Reopening of Jordan-Syria crossing signals regional powers move to restore ties with Damascus

  16 October 2018    Read: 1677
Reopening of Jordan-Syria crossing signals regional powers move to restore ties with Damascus

The newly re-opened border crossing between Syria and Jordan will not only help to restore a key Middle East trade route but also move regional actors to restore relations with Damascus, experts told RT.

On Monday the main border crossing known as Jaber on the Jordanian side and Nassib on the Syrian side was operational again. Another Syrian border crossing that opened on the same day was the one with the Israeli-occupied Golan Heights.

Trade revival is expected to become the most visible immediate effect of the development, both in terms of bilateral business links between Syria and Jordan and a broader situation in the region. “This will open the door to more trade between Syria and Jordan, which would benefit people on both sides of the border,” Ammar Waqqaf, the director of Gnosos, a British think tank that focuses on crises in Syria and the Middle East, told.

The road between Damascus and the Jordanian capital of Amman was once a major regional trading route linking the Mediterranean ports of Lebanon, Syria and Turkey to the markets of the Gulf States.
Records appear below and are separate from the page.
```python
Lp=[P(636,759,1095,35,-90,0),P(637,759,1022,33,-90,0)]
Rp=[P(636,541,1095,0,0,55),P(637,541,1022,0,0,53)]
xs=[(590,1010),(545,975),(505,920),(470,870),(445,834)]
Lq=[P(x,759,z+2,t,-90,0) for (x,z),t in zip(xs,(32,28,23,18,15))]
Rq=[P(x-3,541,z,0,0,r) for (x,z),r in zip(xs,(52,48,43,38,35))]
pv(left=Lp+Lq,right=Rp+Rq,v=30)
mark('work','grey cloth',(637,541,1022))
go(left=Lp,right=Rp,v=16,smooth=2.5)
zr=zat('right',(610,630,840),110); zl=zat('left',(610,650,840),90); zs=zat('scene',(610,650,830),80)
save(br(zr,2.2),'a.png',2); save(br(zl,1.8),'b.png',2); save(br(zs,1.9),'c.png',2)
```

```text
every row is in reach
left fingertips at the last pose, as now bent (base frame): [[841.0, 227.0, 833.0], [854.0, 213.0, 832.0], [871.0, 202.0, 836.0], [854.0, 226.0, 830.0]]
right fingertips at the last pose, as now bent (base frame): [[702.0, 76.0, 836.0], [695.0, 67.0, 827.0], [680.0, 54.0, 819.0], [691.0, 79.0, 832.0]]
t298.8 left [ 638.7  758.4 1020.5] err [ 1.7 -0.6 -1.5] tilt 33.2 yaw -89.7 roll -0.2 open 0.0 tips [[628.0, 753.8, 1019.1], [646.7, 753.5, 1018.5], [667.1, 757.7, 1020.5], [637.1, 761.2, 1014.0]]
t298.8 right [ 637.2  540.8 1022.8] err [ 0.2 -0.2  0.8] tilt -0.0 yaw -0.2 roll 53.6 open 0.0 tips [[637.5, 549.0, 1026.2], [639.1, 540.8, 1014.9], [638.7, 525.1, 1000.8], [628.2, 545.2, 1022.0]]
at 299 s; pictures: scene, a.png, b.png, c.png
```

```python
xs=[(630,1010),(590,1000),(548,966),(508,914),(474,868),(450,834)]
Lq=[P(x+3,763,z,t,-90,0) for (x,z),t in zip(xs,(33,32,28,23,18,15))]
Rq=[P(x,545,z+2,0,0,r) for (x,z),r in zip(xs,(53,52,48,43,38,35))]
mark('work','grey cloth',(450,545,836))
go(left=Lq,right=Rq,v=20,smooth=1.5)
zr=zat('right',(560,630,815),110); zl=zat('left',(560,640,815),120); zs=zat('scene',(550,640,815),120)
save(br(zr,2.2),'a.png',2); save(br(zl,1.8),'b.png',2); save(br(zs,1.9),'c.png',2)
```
Lebanon already praised the reopening of the border crossing as a chance to improve the national economy, which was also severely hit by the Syrian war.

Lebanon’s president, Michel Aoun, called the route between Damascus and Amman a “vital lifeline” for many Lebanese industries while complaining that Lebanon’s export to the Arab countries fell by 35 percent because of the closure of this transport corridor.

“It will … help Lebanon [to trade] with the likes of Jordan and the rest of the Arab peninsula,” Jamal Wakeem, a professor of history and international relations at Lebanese University in Beirut, told RT, adding that “it will also help Lebanon overcome certain economic difficulties” it faces since the start of the Syrian crisis because it mostly relies on Syria “as a transit country in trade.”

With its trade routes restored, Syria could regain its former status of one of the key elements of the Middle Eastern economy and trade, Wakeem added.